Meet Me on the Midway: Three Centuries of Fairs in North Carolina

August 24, 2017

More than forty fairs take place every year in North Carolina, from county fairs to the State Fair in Raleigh. An exhibition now on view in UNC’s Wilson Special Collections Library examines the history of this beloved tradition. Poster advertising Meet Me on the Midway exhibit

Meet Me on the Midway: Three Centuries of Fairs in North Carolina contains 80 items, including photographs, posters, souvenir pins, prize ribbons, postcards, news articles, books, and pamphlets. Visitors can learn about the origins and development of fairs in the Tar Heel State, beginning with the first county fairs in the 1820s.

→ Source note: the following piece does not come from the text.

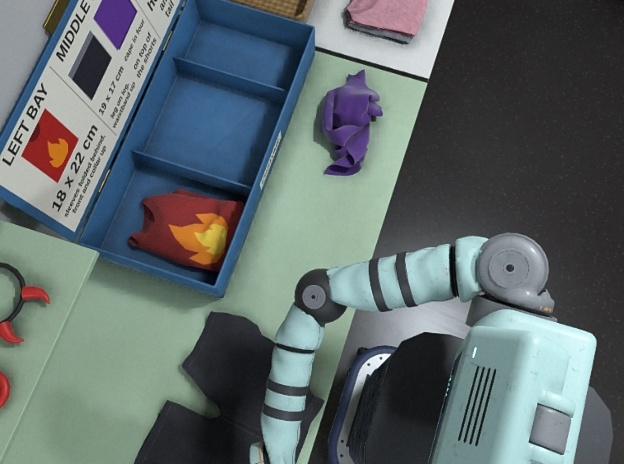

Postcard advertising the 53rd North Carolina State Fair in 1912.

Postcard advertising the 53rd North Carolina State Fair in 1912.

“Fairs have evolved along with the changing interests of fairgoers,” said Linda Jacobson, keeper of the North Carolina Collection Gallery in Wilson Library and co-curator of the exhibition.

The earliest fairs offered farmers the chance to learn about developments in raising crops and animals. By the 1890s, the carnival midway, with its sideshows and amusement rides, had become a mainstay.

Several items tell the little-known history of fairs organized by African Americans, beginning with the first in Wilmington in 1875. Several years later, Charles Hunter, a former slave, began the “State Negro Fair” in Raleigh, in part as an appeal to white North Carolinians for help and to demonstrate the worthiness and cooperation of African Americans. As segregation laws took hold in the late nineteenth century, the fairs, too, became fully segregated.

Other parts of the exhibition discuss county fairs and the State Fair; the midway; the fair’s educational mission; contests; and the fair as social institution and gathering place.

Meet Me on the Midway will be on view in the North Carolina Collection Gallery on the main floor of Wilson Library through October 31.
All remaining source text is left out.